El bajo salario del oficial de tránsito y los mínimos requisitos solicitados podrían tentar a un inspector a aceptar sobornos a cambio de no efectuar la multa, de acuerdo con expertos.
“Cuando una persona recibe un salario bajo puede incurrir en corrupción, pero si la persona es honrada lo seguirá siendo aun con un salario bajo, porque la corrupción se opone a los valores de honestidad, servicio, eficiencia, compromiso y transparencia”, dijo Germán Saborío, ex director de tránsito.

“Mientras no tengamos oficiales con salarios dignos, o les falten materiales y equipo para realizar las tareas y cumplir con sus fines, ni mejoren los presupuestos gubernamentales, no vamos a acabar con la corrupción”, dijo Saborío.
En 2007, por evitar el cobro de una multa de tránsito, los costarricenses pagaron ¢739 millones a los tráficos para que no les confeccionaran partes, de acuerdo con una investigación de la Escuela de Matemática de la Universidad de Costa Rica y el Centro de Matemática Pura y Aplicada (Cimpa).
A esto se le debe sumar la cantidad de dinero que pagaron por obtener una licencia de conducir, la cual superó los ¢899 millones.
Para combatir eventuales casos de corrupción, la nueva Ley de Tránsito creó una unidad dentro de la policía para impedir que los oficiales cobren o acepten dádivas.

La unidad se encargaría de investigar los posibles casos de corrupción en que puedan caer los oficiales de tránsito.
“Esta unidad será la responsable de prevenir, detectar y erradicar cualquier acto de corrupción en el cumplimiento de la función policial”, dijo Carlos Rivas, asesor legal del MOPT.
La unidad fiscalizaría a los oficiales y se encargaría de tramitar las denuncias que se dan en forma rápida en un plazo no mayor a los tres días.
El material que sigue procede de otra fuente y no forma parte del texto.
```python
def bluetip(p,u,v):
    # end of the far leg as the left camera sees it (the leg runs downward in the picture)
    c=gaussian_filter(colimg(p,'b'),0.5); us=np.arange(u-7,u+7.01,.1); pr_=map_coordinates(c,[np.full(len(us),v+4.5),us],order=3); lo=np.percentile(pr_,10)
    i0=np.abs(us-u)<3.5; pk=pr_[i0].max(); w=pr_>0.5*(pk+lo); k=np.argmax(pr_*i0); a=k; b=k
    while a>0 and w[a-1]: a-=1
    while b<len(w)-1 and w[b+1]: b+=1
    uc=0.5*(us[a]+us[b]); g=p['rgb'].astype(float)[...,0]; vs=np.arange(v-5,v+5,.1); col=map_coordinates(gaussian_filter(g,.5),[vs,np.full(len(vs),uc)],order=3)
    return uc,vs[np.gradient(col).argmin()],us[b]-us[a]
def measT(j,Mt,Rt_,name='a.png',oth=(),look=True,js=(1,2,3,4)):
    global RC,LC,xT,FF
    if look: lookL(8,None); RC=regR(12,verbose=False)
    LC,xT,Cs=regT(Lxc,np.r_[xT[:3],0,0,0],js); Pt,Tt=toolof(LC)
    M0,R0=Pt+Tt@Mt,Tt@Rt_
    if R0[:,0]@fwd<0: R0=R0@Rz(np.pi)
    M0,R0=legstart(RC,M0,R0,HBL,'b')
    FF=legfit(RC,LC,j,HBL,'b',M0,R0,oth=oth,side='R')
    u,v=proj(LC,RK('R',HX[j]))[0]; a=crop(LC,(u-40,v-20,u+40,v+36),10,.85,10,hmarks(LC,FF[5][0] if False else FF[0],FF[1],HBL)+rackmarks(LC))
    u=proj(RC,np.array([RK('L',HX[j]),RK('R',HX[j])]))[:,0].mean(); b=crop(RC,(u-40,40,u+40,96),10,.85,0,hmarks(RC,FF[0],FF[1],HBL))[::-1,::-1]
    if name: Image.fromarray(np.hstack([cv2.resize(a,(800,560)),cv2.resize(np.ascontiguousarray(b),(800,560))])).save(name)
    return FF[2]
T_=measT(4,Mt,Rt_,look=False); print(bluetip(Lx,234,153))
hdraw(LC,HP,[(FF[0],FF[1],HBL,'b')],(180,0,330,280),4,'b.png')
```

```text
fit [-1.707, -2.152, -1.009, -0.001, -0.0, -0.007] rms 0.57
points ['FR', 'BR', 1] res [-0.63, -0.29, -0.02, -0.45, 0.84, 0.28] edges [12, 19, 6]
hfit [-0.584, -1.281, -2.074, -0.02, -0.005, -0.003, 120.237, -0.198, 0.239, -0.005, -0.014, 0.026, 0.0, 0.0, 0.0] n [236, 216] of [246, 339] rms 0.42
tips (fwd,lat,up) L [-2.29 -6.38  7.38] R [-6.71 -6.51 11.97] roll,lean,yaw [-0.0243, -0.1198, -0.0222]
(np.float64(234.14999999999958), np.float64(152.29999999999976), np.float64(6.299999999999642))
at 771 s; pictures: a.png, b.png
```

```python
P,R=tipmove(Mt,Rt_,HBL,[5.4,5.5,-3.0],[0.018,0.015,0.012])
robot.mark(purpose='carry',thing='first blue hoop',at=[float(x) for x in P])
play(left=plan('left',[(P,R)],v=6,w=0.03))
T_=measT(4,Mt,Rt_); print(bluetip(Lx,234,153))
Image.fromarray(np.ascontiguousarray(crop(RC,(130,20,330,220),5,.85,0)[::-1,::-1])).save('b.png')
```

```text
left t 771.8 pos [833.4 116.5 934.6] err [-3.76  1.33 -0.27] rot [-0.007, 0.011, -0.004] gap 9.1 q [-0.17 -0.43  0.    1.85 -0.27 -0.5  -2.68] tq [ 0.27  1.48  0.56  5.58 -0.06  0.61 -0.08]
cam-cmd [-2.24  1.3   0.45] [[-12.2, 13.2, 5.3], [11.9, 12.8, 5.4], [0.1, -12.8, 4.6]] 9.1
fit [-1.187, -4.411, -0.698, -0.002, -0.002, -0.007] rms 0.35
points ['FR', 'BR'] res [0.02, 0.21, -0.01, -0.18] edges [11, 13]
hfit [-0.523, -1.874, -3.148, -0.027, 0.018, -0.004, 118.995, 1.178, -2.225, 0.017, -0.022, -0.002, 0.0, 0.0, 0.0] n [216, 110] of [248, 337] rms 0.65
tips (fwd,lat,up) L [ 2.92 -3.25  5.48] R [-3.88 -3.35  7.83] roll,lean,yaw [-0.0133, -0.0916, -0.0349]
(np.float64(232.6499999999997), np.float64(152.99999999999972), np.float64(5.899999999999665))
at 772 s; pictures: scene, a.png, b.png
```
Además, realizaría inspecciones y operativos en cualquier momento para comprobar el uso adecuado de los recursos asignados a los oficiales de tránsito.
“Cuando un inspector es denunciado por posible corrupción, la persona interpone la denuncia y es el Ministerio Público quien se encarga de recoger la prueba. Sin embargo, en ocasiones, la falta de indicios entorpece el procedimiento. Ahora, será la unidad la que se encargue de investigar y tramitar la denuncia ante el Ministerio Público”, dijo Rivas.